Bernard Kadnar, a displaced person (DP) from Europe after World War II, used to tell this story about Slovak friends who were driving from Kap to Hearst when someone jumped in front of their car, committing suicide. The men, all DPs and new to Canada, were terrified by all police, whom they feared would deport them. With little English, they trembled before the judge who glanced at their documents and said, "It says here you're Czechoslovakians. I want to know if you're Czechs or Slovaks?" They replied, "Slovak," at which point a voice piped up, "Ja som Slovak tez." (Me, too.) It was Ladislav, in court as coroner for the suicide fatality. "Just tell the truth," he advised, "and things will work out fine." They did.
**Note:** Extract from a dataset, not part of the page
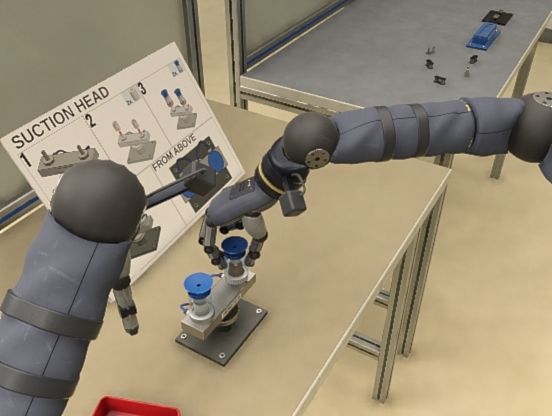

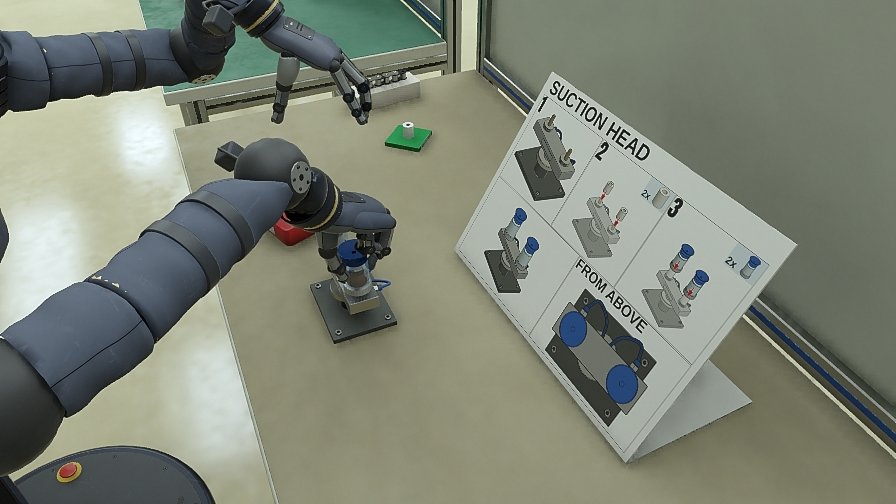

Post-Hearst: Ladislav stayed in Hearst from 1946 until 1952. During those years, four of his five children were born. From 1952 to 1956 he studied with Dr. Wilder Penfield, at the Montreal Neurological Institute, before returning to family medicine in Kapuskasing. In 1958, he moved his family to Coquitlam, near Vancouver. In 1974, he became the medical director of the Royal Columbian Hospital in New Westminster. Here he designed the Health Care Centre (opened by Prince Phillip, in 1978) and later supervised treatment for Terry Fox. On Sunday, June 28, 1981, he made this announcement: "Terry Fox died peacefully today. He was an unusual human being who touched the hearts of millions . . . Royal Columbian Hospital deems it a great honour to have served such a great son of Canada. May he rest in peace." After retirement to Saltspring Island in 1982, Ladislav passed away in 2000.

His children all live in British Columbia. Of those born in Hearst, the eldest, Pauline, became a provincial court judge, Judi a librarian at the provincial legislature, Garry a bank manager and Mike a carpenter. Joan, who was born in Kapuskasing, became a decorator.